Aside from diploma mills, there are also the garage universities, which are dubious institutions of higher learning. These private universities are not diploma mills, but the quality of their curriculum and academic activities often comes into question. Critics of garage universities claim that they only exist to either indiscriminately collect tuition from students who know that they are far from getting a good education -but they are getting the coveted certificate of completion of studies that their jobs require.
Know-How Vs. Degrees
Technical and trade schools are part of a more promising learning sector that is also experiencing growth. The National Institute of Learning (INA in Spanish) is a public institution that graduates technicians who are ready to work. Their course catalog is extensive, and their focus is on teaching what students need to know to work at offices, free-trade zones, call centers, biomedical device manufacturing centers, tourism firms, banks, farms, laboratories, hospitals, public institutions, research centers, and more.
The focus of INA is on developing enough classroom and hands-on experience for students to easily get a job and advance by their own virtue as valuable workers. This runs counter to the meritocracy system, and it is part of a global revolution in the hiring of human resources. Several employers are now focusing on know-how and potential when they hire workers; case in point: former U.S. spy agency contractor Edward Snowden, who does not have a university degree.

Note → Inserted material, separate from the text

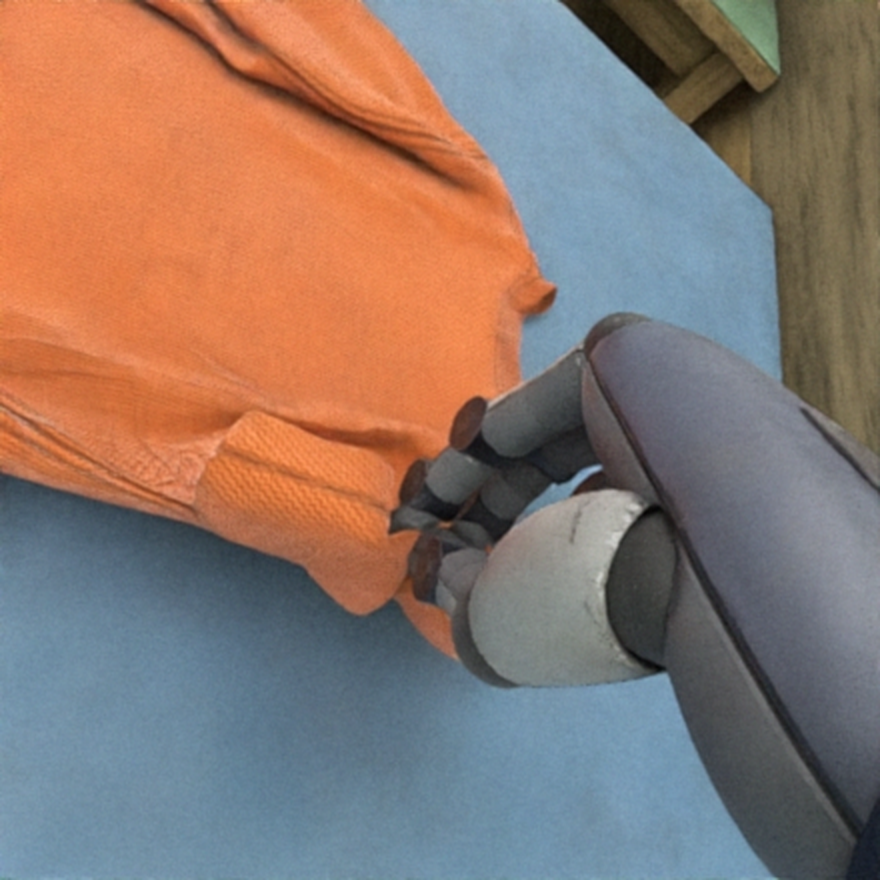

Public and private learning institutes that get to the point and teach students how things are done in the modern workplace are beginning to emerge in Costa Rica (although INA has been serving the public for many decades). In the future, these burgeoning academies may give universities a run for their enrollment statistics since Ticos are warming up to the idea of learning a trade or skill, particularly related to the STEM fields, that will get them hired. Universities are already reacting to this looming competition by adding more hands-on learning. In the end, students will benefit with a more well-rounded education.